Au conseil de Paris, ce 24 juillet, elle a « explosé » : Alice Coffin, journaliste, militante LGBT et engagée de longue date dans les combats féministes, vient d’être élue au conseil de Paris. « La honte, la honte, la honte ! » s’écrie-t-elle. Plus bas dans la salle, Christophe Girard reçoit l’ovation de nombreux élus du conseil. La veille, l’adjoint à la culture, proche de la maire Anne Hidalgo, a annoncé sa démission après presque 20 ans de présence dans l’équipe municipale parisienne. En cause : ses liens avec l’écrivain Gabriel Matzneff accusé de pédophilie.

Il affirme ne pas être un proche de l’écrivain, ne plus supporter les accusations fausses à son encontre et les manifestations des associations féministes devant l’Hôtel de ville.

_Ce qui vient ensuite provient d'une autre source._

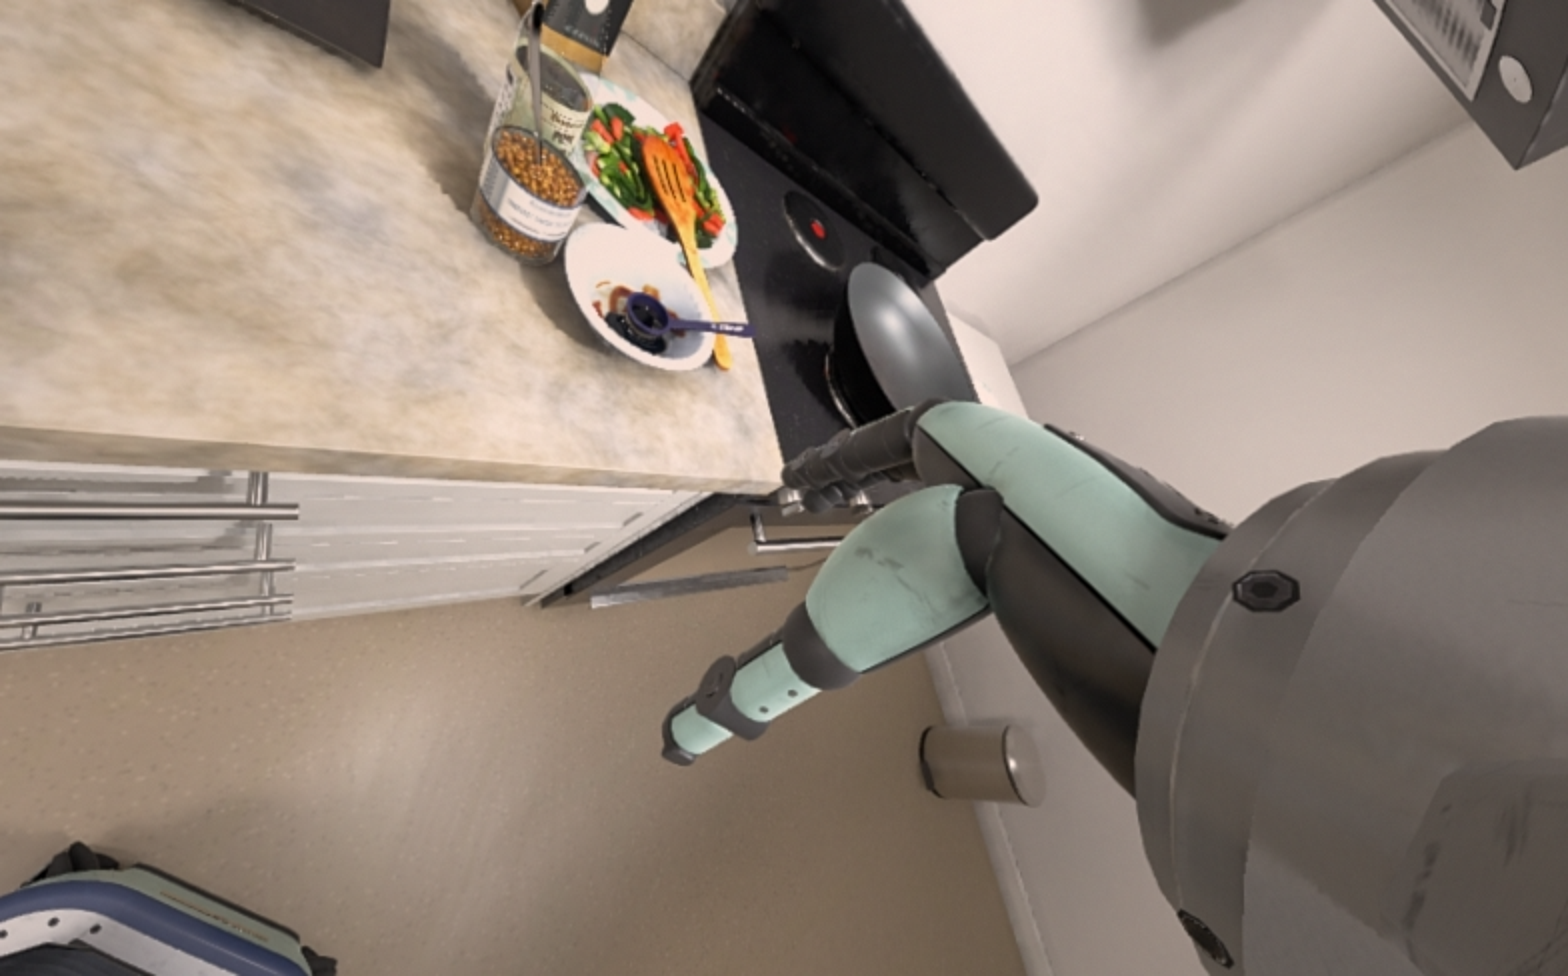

Quelques jours plus tard un article du journal Médiapart viendra nuancer ses affirmations et rappeler l’existence de repas, payés par la ville, avec Gabriel Matzneff.

Cette épisode, s’il est avant tout politique marque l’importance prise par les enjeux du féminisme depuis les débuts du mouvement Me Too en 2016, suivis de très nombreuses mobilisations contre les violences faites aux femmes et pour l’égalité des droits. Plus que jamais, les enjeux du féminisme s’imposent maintenant à toute la société française et viennent remettre en cause les habitudes, les traditions et les inégalités d’un système qui n’en finit plus de se découvrir patriarcal.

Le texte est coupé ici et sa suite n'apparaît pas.